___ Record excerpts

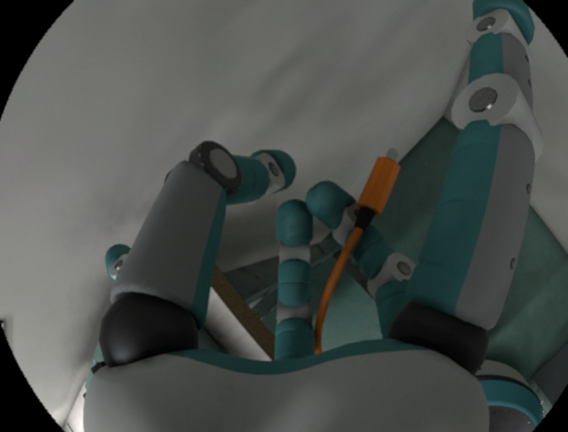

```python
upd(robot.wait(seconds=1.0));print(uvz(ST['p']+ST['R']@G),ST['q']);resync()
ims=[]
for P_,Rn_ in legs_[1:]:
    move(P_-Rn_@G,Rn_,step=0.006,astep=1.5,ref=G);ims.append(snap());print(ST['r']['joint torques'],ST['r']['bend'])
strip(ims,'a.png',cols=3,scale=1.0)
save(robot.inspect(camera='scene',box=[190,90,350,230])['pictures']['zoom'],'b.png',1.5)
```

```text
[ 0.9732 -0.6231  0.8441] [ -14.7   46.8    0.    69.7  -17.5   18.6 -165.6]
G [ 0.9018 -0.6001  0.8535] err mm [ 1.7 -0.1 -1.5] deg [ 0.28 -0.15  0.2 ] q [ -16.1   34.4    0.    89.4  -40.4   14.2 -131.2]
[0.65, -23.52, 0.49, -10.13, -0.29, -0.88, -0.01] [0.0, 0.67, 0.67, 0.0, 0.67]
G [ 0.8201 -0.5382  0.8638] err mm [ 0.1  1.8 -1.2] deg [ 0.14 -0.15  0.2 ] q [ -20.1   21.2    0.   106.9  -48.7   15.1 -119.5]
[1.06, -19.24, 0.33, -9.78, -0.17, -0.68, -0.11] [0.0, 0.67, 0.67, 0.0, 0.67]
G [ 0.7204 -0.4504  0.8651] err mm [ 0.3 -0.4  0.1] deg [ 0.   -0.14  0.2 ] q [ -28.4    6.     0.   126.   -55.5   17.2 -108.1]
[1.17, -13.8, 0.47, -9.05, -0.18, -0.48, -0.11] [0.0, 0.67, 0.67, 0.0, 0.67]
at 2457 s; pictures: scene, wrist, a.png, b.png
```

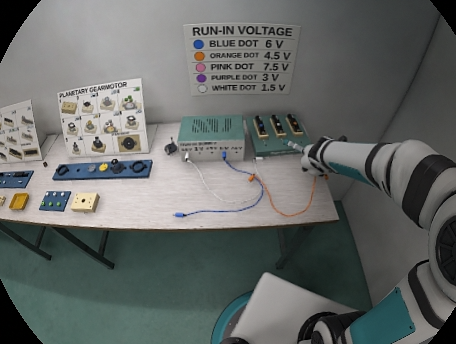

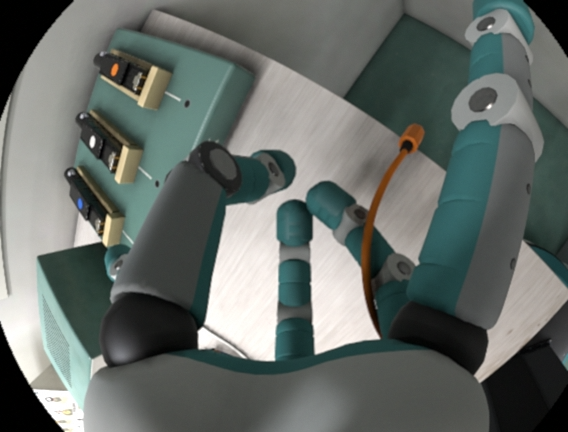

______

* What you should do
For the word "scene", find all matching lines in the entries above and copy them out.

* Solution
save(robot.inspect(camera='scene',box=[190,90,350,230])['pictures']['zoom'],'b.png',1.5)
at 2457 s; pictures: scene, wrist, a.png, b.png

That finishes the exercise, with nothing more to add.